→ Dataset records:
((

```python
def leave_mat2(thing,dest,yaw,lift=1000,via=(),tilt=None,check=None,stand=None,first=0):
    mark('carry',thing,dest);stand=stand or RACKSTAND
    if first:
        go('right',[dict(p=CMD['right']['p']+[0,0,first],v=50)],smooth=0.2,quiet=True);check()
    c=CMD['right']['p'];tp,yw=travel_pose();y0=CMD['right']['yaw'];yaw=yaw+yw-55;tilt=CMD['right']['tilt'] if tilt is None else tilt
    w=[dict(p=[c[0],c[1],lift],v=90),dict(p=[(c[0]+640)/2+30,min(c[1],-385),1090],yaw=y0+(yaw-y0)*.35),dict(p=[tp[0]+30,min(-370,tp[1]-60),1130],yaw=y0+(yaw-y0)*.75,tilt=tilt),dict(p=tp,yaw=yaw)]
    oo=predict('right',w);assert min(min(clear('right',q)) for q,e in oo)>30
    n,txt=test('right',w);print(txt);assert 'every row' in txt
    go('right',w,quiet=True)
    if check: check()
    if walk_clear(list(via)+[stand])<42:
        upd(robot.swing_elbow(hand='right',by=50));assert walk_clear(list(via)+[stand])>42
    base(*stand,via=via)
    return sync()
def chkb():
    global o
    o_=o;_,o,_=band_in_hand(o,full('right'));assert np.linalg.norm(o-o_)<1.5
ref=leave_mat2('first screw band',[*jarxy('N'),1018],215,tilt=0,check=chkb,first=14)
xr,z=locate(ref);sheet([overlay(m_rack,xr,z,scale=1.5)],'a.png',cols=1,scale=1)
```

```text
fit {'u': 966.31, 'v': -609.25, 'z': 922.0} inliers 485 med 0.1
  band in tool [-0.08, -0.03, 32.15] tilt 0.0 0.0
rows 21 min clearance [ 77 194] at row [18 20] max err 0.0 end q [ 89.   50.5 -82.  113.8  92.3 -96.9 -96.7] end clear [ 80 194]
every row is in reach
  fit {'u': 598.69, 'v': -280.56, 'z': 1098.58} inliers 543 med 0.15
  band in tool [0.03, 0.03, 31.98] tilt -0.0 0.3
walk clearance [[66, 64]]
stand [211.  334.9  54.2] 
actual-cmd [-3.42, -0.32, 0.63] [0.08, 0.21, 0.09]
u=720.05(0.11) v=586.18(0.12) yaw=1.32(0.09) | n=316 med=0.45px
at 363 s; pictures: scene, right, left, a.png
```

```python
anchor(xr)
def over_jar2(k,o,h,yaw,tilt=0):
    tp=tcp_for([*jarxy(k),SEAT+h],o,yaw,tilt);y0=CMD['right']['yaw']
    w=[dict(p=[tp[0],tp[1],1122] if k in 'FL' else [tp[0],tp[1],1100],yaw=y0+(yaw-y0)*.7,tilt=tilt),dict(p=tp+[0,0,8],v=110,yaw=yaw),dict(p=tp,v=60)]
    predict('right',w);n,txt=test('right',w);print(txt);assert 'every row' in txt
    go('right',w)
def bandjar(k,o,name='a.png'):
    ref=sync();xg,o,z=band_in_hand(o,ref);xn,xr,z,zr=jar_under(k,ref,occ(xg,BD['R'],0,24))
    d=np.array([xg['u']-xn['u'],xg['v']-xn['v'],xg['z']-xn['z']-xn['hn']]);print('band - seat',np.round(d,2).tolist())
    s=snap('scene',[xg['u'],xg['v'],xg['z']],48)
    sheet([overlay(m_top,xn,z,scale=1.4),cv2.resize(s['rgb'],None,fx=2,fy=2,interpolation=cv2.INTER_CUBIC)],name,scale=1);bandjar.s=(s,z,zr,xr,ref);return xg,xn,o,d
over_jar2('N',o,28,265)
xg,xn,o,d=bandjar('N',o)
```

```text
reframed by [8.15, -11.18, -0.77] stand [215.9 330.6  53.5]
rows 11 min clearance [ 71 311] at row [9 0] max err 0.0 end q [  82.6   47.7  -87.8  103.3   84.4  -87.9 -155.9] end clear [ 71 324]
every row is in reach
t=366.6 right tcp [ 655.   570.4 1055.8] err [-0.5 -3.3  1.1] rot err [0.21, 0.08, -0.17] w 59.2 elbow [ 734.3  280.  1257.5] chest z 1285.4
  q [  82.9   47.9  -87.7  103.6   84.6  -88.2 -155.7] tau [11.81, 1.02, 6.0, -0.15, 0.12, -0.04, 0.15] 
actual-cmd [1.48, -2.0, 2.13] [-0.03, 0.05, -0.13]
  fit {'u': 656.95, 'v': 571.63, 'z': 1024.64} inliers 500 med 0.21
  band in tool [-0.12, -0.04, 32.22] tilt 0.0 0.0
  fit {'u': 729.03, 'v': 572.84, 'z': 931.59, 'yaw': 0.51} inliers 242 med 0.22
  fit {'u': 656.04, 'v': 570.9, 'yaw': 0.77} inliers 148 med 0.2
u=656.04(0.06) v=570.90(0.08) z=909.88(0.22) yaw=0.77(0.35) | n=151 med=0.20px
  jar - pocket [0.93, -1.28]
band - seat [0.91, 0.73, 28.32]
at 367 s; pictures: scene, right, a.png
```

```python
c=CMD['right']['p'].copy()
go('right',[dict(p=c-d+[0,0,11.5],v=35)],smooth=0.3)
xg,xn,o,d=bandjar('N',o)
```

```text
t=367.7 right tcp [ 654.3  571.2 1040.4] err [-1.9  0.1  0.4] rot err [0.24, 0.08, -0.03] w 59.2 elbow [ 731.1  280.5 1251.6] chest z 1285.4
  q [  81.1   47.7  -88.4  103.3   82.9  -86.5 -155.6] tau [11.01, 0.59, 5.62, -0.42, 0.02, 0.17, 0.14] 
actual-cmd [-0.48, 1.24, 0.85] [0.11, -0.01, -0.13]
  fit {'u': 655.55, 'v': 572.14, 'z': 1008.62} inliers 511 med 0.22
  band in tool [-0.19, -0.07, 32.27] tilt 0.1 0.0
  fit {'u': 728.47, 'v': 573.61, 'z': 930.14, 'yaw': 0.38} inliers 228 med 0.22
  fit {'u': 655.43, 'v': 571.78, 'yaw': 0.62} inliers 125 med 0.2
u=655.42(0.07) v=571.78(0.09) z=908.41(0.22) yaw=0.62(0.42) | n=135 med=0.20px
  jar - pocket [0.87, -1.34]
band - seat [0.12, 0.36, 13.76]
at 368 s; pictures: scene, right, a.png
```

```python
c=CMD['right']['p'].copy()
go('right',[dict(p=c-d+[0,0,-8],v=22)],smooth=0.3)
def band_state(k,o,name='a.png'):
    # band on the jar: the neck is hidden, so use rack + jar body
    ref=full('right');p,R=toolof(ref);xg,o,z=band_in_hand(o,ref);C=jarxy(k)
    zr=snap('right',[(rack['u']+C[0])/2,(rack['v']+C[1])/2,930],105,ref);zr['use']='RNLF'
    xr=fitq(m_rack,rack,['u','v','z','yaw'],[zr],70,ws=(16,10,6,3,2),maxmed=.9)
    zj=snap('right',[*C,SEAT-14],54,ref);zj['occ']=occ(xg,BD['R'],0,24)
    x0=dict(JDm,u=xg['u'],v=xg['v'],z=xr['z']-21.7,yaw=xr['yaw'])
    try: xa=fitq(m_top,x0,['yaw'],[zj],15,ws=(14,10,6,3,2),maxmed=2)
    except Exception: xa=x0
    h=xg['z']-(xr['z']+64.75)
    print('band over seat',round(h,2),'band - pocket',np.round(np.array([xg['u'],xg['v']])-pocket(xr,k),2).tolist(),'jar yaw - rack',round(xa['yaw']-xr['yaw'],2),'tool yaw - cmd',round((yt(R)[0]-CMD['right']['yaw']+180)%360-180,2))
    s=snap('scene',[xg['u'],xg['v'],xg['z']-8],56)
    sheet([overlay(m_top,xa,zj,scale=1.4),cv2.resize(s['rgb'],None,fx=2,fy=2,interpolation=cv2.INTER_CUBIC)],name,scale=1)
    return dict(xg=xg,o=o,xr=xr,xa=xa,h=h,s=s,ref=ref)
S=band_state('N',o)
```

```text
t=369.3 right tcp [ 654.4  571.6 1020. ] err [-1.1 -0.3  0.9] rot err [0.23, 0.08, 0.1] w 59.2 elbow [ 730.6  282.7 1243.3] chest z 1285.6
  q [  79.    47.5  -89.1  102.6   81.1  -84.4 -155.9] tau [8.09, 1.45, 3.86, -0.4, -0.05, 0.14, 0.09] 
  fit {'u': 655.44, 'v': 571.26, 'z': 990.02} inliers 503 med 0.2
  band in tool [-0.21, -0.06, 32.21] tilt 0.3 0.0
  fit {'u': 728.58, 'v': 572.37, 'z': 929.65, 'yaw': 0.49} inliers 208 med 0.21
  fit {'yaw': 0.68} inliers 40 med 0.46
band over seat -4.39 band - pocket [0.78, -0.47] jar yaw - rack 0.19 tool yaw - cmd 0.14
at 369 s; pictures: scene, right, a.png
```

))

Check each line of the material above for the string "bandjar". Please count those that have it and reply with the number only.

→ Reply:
4